Even those who have never played baseball or watched a game will likely have heard of Babe Ruth and his curse.
George, for that was his Sunday name, is mostly associated with two teams.
The Boston Red Sox, where he made his name, and the New York Yankees to where he was traded and became a superstar.
But he actually hailed for Baltimore and started out with the Baltimore Oriioles.
And it is the Maryland city where you will find the Babe Ruth birthplace and museum.
On this day back in 1935 the Babe retired at the age of 40 with all manner of records to his name.
His records were to last long after his death alas too early at the age of 53.
And his reputation would grow with the years.
Not least because the Red Sox did not win a World Series after he left only breaking that 86-year run in 2004.
As is the way with these sporting sensations, and readers will know about the curse around the Philadelphia teams, there is a Bostonian superstition too.
A ‘reverse curve’ road sign on Longfellow Bridge over the busy Storrow Drive was graffittied.
And it came to read the ‘Reverse the Curse’ and it was left in place until the hoodoo was broken.
After which the sign was edited to read ‘Reversed Curse.’
You want to hear about some other curses from across sport? Thought you did.
Mayo Gaelic Football team: And in superstitious Ireland it comes as little surprise that there is a curse hanging over Mayo.
The story goes that following their last All-Ireland victory in 1951 the returning heroes failed to wait quietly for a funeral cortege to pass.
And that the presiding priest pledged that they would never win another Sam Maguire Cup until all that team had died.
Mayo have played in the final ten times since without success.
And while Pat Prendergast and Mick Loftus defy the Grim Reaper we doubt they will.
Birmingham City FC: And you can take your pick of gipsy curses on football teams but it might be because we’re fans of Peaky Blinders that we’re going for this one.
Birmingham lived to regret building their new ground back in 1906 on gipsy land .
When they were cursed not to win a major trophy for 100 years.
High-profile managers Ron Saunders and Barry Fry tried to break the curse.
Saunders putting crucifixes on the floodlights and painting the soles of the players’ boots red.
While Fry urinated in the four corners of the pitch, supposedly because a clairvoyant told him so.
In 2011 Alex McLeish who had no need to empty his bladder there led the Blues to the 2011 League Cup.
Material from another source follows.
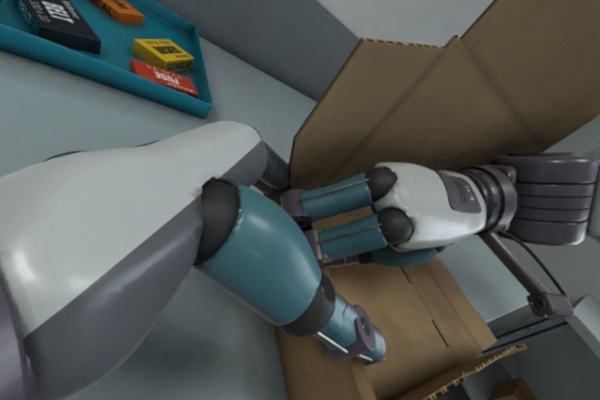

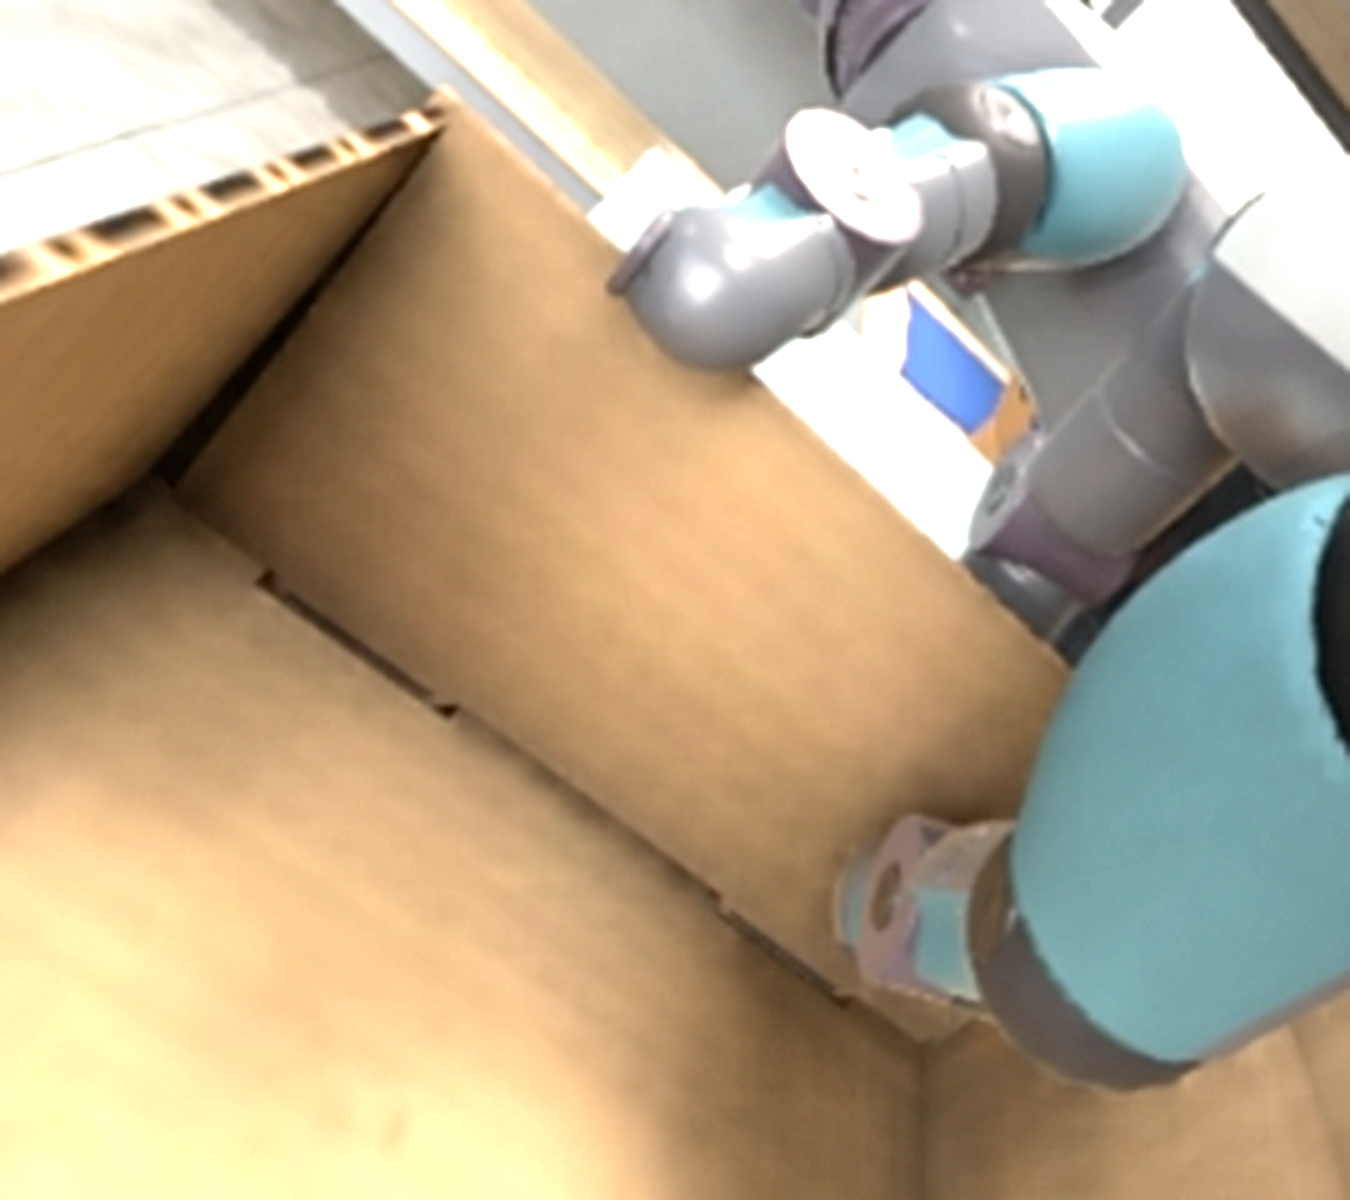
Talladega Superspeedway: And, of course, it’s never good to build on an Indian Reservation.
Drivers have been known to hear voices as they steered their cars around the Alabama track.
Although petrolhead fans just say it adds to the appeal of the races.
Duck, it’s Drake
Drake and sport: And this is more a sports-mad rapper being a Jonah rather than a curse but the Torontonian is in because he’s showbiz.
The musician brings bad luck on whoever he supports.
Whether it’s Paris Saint-Germain, UFC champ Conor McGregor, boxing king Anthony Joshua, Manchester City footballer Sergio Aguero or basketball great Kevin Durant.
These strange turns of luck might just all be in God’s Plan.
But Drake wasn’t taking any chances when he used the curse against him.
And he wore a pair of Philadelphia 76ers shorts when watching the Pennsylvanians against his home Toronto Raptors.
The oft-times cursed Philly sports fans really needed that and lost!
So we’ve given you Babe Ruth and his curse and a few others.
But what’s your fave and let’s hope your sports team has lifted it?